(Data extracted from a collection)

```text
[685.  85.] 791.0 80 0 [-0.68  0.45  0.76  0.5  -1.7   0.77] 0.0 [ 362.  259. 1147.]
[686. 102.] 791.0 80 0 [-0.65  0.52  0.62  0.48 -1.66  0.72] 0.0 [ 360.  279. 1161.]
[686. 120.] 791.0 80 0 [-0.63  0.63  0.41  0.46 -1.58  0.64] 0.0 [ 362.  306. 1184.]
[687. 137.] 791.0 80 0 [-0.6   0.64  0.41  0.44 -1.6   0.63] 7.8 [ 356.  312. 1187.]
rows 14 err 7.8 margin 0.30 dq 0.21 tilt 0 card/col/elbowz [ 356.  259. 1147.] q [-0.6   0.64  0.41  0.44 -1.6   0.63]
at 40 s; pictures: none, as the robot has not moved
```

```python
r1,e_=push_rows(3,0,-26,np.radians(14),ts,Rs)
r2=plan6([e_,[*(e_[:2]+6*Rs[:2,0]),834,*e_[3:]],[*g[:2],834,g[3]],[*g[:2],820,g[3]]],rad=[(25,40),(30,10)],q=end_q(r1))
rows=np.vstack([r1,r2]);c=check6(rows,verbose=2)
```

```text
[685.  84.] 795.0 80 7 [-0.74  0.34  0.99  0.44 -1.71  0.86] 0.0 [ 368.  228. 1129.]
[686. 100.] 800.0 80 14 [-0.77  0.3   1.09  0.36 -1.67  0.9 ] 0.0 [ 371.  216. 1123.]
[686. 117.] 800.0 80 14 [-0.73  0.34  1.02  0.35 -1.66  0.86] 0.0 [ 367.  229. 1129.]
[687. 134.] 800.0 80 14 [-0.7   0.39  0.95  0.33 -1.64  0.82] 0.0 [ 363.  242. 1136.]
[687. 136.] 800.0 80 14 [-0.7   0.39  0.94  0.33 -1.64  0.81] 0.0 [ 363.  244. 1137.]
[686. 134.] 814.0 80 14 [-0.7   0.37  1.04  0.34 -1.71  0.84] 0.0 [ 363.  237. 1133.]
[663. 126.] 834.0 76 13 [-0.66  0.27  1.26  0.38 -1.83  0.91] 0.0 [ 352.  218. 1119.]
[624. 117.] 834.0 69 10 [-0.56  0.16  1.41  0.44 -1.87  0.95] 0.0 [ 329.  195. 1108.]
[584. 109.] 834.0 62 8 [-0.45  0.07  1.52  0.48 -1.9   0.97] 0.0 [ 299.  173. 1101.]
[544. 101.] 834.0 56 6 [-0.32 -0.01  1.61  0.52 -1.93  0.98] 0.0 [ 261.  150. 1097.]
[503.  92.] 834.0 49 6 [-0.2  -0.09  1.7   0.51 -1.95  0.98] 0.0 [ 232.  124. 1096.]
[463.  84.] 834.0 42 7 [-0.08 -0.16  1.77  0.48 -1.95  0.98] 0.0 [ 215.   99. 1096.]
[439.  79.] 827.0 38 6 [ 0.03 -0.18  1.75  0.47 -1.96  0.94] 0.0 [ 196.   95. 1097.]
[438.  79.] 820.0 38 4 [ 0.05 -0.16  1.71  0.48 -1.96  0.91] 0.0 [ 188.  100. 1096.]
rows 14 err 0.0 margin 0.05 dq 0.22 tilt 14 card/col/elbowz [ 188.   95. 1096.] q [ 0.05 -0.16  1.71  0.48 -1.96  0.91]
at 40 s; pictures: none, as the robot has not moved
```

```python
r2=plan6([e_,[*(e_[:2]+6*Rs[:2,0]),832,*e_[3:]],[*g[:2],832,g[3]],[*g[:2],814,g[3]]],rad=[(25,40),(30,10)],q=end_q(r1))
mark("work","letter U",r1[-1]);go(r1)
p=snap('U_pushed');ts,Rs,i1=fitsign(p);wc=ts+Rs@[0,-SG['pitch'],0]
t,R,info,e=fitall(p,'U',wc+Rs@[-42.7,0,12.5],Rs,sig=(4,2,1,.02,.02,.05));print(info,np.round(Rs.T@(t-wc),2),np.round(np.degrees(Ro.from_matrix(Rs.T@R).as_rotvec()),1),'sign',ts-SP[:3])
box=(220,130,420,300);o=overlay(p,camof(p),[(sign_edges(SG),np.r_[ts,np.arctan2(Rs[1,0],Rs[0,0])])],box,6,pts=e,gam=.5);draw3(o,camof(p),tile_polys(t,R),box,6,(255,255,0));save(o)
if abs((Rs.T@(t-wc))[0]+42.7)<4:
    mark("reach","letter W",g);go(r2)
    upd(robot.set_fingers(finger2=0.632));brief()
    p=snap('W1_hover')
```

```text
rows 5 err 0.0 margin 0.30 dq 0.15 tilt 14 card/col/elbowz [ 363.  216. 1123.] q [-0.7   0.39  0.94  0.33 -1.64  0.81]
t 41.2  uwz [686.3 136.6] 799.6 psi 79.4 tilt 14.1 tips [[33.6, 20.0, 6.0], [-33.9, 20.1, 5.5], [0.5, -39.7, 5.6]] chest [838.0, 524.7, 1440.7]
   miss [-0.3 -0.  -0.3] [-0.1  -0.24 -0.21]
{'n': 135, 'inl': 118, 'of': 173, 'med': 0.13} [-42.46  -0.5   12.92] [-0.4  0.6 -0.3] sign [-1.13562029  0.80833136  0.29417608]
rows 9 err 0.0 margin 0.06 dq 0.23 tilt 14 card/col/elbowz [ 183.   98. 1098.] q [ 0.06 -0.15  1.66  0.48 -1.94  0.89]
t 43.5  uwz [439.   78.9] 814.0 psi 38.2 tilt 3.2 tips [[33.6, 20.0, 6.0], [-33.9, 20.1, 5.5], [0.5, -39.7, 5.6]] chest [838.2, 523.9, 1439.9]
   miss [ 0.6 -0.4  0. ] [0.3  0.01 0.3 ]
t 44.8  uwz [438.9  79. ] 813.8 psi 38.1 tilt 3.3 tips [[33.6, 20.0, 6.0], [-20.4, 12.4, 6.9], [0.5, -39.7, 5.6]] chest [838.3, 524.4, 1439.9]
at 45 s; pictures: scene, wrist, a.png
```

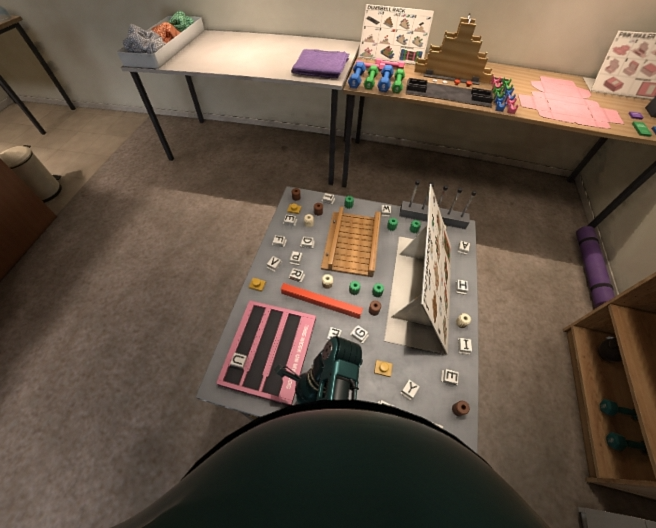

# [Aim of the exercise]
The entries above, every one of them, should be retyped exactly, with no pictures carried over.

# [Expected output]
```text
[685.  85.] 791.0 80 0 [-0.68  0.45  0.76  0.5  -1.7   0.77] 0.0 [ 362.  259. 1147.]
[686. 102.] 791.0 80 0 [-0.65  0.52  0.62  0.48 -1.66  0.72] 0.0 [ 360.  279. 1161.]
[686. 120.] 791.0 80 0 [-0.63  0.63  0.41  0.46 -1.58  0.64] 0.0 [ 362.  306. 1184.]
[687. 137.] 791.0 80 0 [-0.6   0.64  0.41  0.44 -1.6   0.63] 7.8 [ 356.  312. 1187.]
rows 14 err 7.8 margin 0.30 dq 0.21 tilt 0 card/col/elbowz [ 356.  259. 1147.] q [-0.6   0.64  0.41  0.44 -1.6   0.63]
at 40 s; pictures: none, as the robot has not moved
```

```python
r1,e_=push_rows(3,0,-26,np.radians(14),ts,Rs)
r2=plan6([e_,[*(e_[:2]+6*Rs[:2,0]),834,*e_[3:]],[*g[:2],834,g[3]],[*g[:2],820,g[3]]],rad=[(25,40),(30,10)],q=end_q(r1))
rows=np.vstack([r1,r2]);c=check6(rows,verbose=2)
```

```text
[685.  84.] 795.0 80 7 [-0.74  0.34  0.99  0.44 -1.71  0.86] 0.0 [ 368.  228. 1129.]
[686. 100.] 800.0 80 14 [-0.77  0.3   1.09  0.36 -1.67  0.9 ] 0.0 [ 371.  216. 1123.]
[686. 117.] 800.0 80 14 [-0.73  0.34  1.02  0.35 -1.66  0.86] 0.0 [ 367.  229. 1129.]
[687. 134.] 800.0 80 14 [-0.7   0.39  0.95  0.33 -1.64  0.82] 0.0 [ 363.  242. 1136.]
[687. 136.] 800.0 80 14 [-0.7   0.39  0.94  0.33 -1.64  0.81] 0.0 [ 363.  244. 1137.]
[686. 134.] 814.0 80 14 [-0.7   0.37  1.04  0.34 -1.71  0.84] 0.0 [ 363.  237. 1133.]
[663. 126.] 834.0 76 13 [-0.66  0.27  1.26  0.38 -1.83  0.91] 0.0 [ 352.  218. 1119.]
[624. 117.] 834.0 69 10 [-0.56  0.16  1.41  0.44 -1.87  0.95] 0.0 [ 329.  195. 1108.]
[584. 109.] 834.0 62 8 [-0.45  0.07  1.52  0.48 -1.9   0.97] 0.0 [ 299.  173. 1101.]
[544. 101.] 834.0 56 6 [-0.32 -0.01  1.61  0.52 -1.93  0.98] 0.0 [ 261.  150. 1097.]
[503.  92.] 834.0 49 6 [-0.2  -0.09  1.7   0.51 -1.95  0.98] 0.0 [ 232.  124. 1096.]
[463.  84.] 834.0 42 7 [-0.08 -0.16  1.77  0.48 -1.95  0.98] 0.0 [ 215.   99. 1096.]
[439.  79.] 827.0 38 6 [ 0.03 -0.18  1.75  0.47 -1.96  0.94] 0.0 [ 196.   95. 1097.]
[438.  79.] 820.0 38 4 [ 0.05 -0.16  1.71  0.48 -1.96  0.91] 0.0 [ 188.  100. 1096.]
rows 14 err 0.0 margin 0.05 dq 0.22 tilt 14 card/col/elbowz [ 188.   95. 1096.] q [ 0.05 -0.16  1.71  0.48 -1.96  0.91]
at 40 s; pictures: none, as the robot has not moved
```

```python
r2=plan6([e_,[*(e_[:2]+6*Rs[:2,0]),832,*e_[3:]],[*g[:2],832,g[3]],[*g[:2],814,g[3]]],rad=[(25,40),(30,10)],q=end_q(r1))
mark("work","letter U",r1[-1]);go(r1)
p=snap('U_pushed');ts,Rs,i1=fitsign(p);wc=ts+Rs@[0,-SG['pitch'],0]
t,R,info,e=fitall(p,'U',wc+Rs@[-42.7,0,12.5],Rs,sig=(4,2,1,.02,.02,.05));print(info,np.round(Rs.T@(t-wc),2),np.round(np.degrees(Ro.from_matrix(Rs.T@R).as_rotvec()),1),'sign',ts-SP[:3])
box=(220,130,420,300);o=overlay(p,camof(p),[(sign_edges(SG),np.r_[ts,np.arctan2(Rs[1,0],Rs[0,0])])],box,6,pts=e,gam=.5);draw3(o,camof(p),tile_polys(t,R),box,6,(255,255,0));save(o)
if abs((Rs.T@(t-wc))[0]+42.7)<4:
    mark("reach","letter W",g);go(r2)
    upd(robot.set_fingers(finger2=0.632));brief()
    p=snap('W1_hover')
```

```text
rows 5 err 0.0 margin 0.30 dq 0.15 tilt 14 card/col/elbowz [ 363.  216. 1123.] q [-0.7   0.39  0.94  0.33 -1.64  0.81]
t 41.2  uwz [686.3 136.6] 799.6 psi 79.4 tilt 14.1 tips [[33.6, 20.0, 6.0], [-33.9, 20.1, 5.5], [0.5, -39.7, 5.6]] chest [838.0, 524.7, 1440.7]
   miss [-0.3 -0.  -0.3] [-0.1  -0.24 -0.21]
{'n': 135, 'inl': 118, 'of': 173, 'med': 0.13} [-42.46  -0.5   12.92] [-0.4  0.6 -0.3] sign [-1.13562029  0.80833136  0.29417608]
rows 9 err 0.0 margin 0.06 dq 0.23 tilt 14 card/col/elbowz [ 183.   98. 1098.] q [ 0.06 -0.15  1.66  0.48 -1.94  0.89]
t 43.5  uwz [439.   78.9] 814.0 psi 38.2 tilt 3.2 tips [[33.6, 20.0, 6.0], [-33.9, 20.1, 5.5], [0.5, -39.7, 5.6]] chest [838.2, 523.9, 1439.9]
   miss [ 0.6 -0.4  0. ] [0.3  0.01 0.3 ]
t 44.8  uwz [438.9  79. ] 813.8 psi 38.1 tilt 3.3 tips [[33.6, 20.0, 6.0], [-20.4, 12.4, 6.9], [0.5, -39.7, 5.6]] chest [838.3, 524.4, 1439.9]
at 45 s; pictures: scene, wrist, a.png
```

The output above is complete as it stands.